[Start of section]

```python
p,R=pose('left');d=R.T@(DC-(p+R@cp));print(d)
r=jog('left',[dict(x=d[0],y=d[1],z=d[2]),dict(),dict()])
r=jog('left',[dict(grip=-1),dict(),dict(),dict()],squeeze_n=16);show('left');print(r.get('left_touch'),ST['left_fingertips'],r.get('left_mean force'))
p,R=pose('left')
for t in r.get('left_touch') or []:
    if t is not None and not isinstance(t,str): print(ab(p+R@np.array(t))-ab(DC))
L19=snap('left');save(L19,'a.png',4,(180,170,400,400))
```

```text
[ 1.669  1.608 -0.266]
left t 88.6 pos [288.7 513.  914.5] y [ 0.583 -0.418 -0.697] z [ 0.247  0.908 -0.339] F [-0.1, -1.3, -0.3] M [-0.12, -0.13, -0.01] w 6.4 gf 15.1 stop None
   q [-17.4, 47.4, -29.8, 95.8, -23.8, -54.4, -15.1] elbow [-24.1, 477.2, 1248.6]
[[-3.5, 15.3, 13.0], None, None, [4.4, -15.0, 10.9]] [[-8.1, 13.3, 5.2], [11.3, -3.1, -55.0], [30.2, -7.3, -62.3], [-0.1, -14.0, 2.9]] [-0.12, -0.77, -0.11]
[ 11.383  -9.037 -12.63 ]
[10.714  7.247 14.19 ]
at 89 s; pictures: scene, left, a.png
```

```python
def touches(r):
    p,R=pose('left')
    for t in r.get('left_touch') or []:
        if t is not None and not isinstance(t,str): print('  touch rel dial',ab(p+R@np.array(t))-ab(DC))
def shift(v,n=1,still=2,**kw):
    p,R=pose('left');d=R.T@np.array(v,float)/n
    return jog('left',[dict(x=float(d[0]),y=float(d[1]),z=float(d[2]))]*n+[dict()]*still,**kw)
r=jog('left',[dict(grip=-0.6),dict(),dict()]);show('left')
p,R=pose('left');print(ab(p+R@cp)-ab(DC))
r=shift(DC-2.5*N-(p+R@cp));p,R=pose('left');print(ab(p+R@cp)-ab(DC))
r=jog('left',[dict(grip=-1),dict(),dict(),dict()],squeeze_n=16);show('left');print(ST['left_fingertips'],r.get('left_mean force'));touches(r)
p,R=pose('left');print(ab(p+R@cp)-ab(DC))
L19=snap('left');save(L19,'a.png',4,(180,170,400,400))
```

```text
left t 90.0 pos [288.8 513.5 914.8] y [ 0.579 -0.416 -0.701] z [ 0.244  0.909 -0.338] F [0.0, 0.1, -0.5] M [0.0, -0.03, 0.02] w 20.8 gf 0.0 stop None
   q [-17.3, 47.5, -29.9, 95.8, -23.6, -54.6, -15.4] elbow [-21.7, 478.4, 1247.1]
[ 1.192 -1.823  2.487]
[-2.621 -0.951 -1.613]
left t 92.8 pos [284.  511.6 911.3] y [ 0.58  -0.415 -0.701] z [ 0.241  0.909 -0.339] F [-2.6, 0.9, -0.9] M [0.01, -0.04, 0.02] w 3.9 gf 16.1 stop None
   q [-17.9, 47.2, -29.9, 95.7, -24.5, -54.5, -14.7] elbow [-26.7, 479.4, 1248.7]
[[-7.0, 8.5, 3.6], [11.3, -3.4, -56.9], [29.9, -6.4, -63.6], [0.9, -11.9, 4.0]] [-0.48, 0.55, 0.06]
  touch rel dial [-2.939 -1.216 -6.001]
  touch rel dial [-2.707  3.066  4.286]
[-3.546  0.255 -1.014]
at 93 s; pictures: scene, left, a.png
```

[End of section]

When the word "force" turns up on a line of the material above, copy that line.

r=jog('left',[dict(grip=-1),dict(),dict(),dict()],squeeze_n=16);show('left');print(r.get('left_touch'),ST['left_fingertips'],r.get('left_mean force'))
r=jog('left',[dict(grip=-1),dict(),dict(),dict()],squeeze_n=16);show('left');print(ST['left_fingertips'],r.get('left_mean force'));touches(r)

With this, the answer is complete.